Government to Construct 15,000 Classrooms for Junior Secondary School

The Kenyan government has announced plans to construct 15,000 classrooms within the next year to accommodate the final class in Junior Secondary School (JSS). Here are the key details:

Construction Plans:

  1. Number of Classrooms:
  2. Financial Allocation:
    • The project is set to cost Sh12.8 billion, with the government providing Sh3.9 billion, and the World Bank contributing an additional Sh9 billion.
  3. World Bank Assistance:
    • The World Bank’s financial support will assist in constructing 9,000 classrooms, indicating a substantial contribution to the infrastructure development for Junior Secondary School.
  4. Legislator Contribution:
    • Members of Parliament will play a role in the construction efforts, utilizing the National Government Constituency Development Fund (NG-CDF) for additional class building.

Implementation Timeline:

  1. One-Year Construction Period:
    • The construction of the 15,000 classrooms is targeted to be completed within the next year.

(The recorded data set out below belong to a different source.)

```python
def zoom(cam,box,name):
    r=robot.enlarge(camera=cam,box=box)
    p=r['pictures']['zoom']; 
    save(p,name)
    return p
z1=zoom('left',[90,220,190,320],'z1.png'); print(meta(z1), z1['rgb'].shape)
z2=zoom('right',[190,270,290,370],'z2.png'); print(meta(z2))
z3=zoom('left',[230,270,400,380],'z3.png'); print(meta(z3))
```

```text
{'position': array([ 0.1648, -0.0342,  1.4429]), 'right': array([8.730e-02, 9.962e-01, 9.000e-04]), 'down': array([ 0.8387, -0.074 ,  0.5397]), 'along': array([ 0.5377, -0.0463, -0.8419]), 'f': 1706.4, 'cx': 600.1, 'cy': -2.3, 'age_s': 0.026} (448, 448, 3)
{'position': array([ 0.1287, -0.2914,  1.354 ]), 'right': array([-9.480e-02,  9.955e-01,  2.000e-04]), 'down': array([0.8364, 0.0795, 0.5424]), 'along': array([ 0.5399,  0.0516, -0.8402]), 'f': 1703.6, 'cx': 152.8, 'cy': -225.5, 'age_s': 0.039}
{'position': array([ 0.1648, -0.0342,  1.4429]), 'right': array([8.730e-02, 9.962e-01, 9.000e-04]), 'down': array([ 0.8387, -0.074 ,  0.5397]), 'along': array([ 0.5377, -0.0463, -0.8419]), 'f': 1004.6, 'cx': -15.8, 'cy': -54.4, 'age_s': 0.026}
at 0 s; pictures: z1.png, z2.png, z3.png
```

Other Education Developments:

  1. CBC Implementation:
    • The pioneer class of the Competency-Based Curriculum (CBC) is set to join Grade 8 in January, marking a significant step in the education system.
  2. KPSEA Assessment:
    • Learners joining Grade 7, after completing their Kenya Primary School Education Assessment (KPSEA) assessment, will transition to Junior School on January 15.
  3. KPSEA Results:
    • Unlike the Kenya Certificate of Primary Education (KCPE), KPSEA results will not be used for learner placement. Instead, they serve as an indicator of students’ achievements in their six years of primary school.

Funding for First-Term Capitation:

  1. Government Support:
    • The government has released Sh7.6 billion for first-term capitation to ensure a smooth reopening of schools.
  2. Infrastructure Development:
    • Part of the capitation funds will be allocated for the construction of laboratories in institutions, focusing on infrastructure development.
  3. Capitation Allocation:
    • Out of the Sh15,000 issued as capitation to junior schools, Sh4,000 is designated for infrastructure development, with a priority on laboratories.

Challenges and Stakeholder Concerns:

  1. Stakeholder Reservations:
    • Education stakeholders and school heads have expressed concerns about Junior School facilities, citing poor staffing, lack of facilities, and low motivation among teachers.
    • The Kenya Union of Post Primary Education Teachers (Kuppet) emphasized the need to address these issues before schools open next year.

The government’s commitment to constructing 15,000 classrooms for Junior Secondary School reflects a strategic effort to enhance infrastructure and accommodate the evolving needs of the education system. The collaboration with the World Bank and the involvement of Members of Parliament highlight a multifaceted approach to address challenges and improve the learning environment for students.